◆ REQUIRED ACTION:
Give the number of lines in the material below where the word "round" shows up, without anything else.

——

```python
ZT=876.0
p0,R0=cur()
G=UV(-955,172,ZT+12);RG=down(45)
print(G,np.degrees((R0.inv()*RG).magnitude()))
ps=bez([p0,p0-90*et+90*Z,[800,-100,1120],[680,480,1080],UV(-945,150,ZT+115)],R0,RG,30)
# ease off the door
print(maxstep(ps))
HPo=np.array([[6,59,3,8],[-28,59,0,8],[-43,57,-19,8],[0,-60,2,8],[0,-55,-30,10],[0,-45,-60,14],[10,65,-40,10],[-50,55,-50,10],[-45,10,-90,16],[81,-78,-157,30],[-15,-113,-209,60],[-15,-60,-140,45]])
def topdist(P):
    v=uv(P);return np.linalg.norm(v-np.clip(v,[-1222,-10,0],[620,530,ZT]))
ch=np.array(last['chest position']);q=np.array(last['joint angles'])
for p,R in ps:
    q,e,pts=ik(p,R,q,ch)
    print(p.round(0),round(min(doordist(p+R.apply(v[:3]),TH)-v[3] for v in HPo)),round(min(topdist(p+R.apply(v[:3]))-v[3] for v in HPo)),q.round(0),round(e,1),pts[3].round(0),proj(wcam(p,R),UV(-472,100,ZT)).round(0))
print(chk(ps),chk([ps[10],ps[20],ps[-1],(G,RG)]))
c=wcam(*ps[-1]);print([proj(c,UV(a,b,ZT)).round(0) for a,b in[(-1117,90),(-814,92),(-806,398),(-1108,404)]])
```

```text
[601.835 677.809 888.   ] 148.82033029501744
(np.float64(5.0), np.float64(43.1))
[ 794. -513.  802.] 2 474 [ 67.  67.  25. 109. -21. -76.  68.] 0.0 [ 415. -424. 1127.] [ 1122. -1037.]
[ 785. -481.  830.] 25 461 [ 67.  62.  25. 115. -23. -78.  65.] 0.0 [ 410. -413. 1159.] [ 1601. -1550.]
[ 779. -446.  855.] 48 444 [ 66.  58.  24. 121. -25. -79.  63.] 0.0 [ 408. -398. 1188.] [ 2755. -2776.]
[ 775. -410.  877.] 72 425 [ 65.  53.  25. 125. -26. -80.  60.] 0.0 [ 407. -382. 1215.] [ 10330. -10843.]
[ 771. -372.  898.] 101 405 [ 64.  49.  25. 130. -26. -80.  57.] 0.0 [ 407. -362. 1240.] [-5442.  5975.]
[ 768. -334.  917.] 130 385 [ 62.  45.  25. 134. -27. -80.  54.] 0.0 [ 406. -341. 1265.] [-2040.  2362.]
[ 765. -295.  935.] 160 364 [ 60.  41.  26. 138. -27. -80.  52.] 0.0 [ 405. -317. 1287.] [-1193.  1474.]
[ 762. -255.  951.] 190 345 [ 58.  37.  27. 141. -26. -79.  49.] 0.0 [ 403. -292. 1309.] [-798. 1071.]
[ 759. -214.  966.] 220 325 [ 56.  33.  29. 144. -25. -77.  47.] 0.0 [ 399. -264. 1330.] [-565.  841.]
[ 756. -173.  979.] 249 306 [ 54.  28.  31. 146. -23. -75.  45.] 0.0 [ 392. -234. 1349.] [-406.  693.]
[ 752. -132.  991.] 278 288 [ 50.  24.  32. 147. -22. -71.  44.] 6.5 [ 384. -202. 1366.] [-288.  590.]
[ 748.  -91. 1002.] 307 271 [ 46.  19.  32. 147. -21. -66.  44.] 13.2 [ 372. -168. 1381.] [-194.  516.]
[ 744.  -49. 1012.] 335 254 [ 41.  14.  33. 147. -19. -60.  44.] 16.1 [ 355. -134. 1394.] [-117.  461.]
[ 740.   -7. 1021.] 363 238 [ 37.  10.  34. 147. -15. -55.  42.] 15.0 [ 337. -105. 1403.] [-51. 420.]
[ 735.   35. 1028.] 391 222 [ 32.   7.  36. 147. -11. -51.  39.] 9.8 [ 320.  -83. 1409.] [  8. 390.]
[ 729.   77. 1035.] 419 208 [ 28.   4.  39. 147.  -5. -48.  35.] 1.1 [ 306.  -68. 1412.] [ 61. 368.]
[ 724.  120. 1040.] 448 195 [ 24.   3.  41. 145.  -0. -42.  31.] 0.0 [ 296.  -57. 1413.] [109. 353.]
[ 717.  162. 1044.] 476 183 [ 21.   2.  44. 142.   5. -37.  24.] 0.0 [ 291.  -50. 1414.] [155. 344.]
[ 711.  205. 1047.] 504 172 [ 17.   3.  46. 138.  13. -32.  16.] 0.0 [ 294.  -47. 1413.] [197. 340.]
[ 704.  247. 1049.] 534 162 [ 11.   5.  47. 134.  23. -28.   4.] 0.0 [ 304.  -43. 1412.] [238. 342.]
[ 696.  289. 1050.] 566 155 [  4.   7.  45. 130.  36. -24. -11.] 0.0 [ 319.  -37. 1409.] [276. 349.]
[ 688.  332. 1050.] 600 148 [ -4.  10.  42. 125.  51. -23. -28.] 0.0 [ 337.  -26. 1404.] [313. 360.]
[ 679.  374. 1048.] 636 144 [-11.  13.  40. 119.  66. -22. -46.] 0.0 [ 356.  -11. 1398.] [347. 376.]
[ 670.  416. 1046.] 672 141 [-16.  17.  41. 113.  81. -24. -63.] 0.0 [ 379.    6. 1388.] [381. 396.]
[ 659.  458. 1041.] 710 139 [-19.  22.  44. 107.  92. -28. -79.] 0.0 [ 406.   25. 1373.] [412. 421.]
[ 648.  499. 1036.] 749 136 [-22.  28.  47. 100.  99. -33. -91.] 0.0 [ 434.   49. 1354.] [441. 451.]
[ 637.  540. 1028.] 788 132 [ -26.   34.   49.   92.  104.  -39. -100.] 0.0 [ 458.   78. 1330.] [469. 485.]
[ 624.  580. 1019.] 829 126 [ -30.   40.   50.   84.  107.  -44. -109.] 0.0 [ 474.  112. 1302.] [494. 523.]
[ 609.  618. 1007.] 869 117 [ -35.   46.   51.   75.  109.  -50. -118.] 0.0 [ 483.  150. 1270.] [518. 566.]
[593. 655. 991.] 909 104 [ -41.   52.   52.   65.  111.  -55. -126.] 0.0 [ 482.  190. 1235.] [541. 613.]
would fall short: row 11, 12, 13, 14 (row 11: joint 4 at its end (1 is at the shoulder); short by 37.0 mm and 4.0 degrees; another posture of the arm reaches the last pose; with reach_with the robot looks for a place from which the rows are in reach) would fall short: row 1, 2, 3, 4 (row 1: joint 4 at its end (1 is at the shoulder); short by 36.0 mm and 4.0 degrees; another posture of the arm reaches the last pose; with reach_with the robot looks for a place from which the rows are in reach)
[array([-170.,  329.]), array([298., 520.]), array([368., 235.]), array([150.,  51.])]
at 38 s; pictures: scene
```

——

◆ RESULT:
2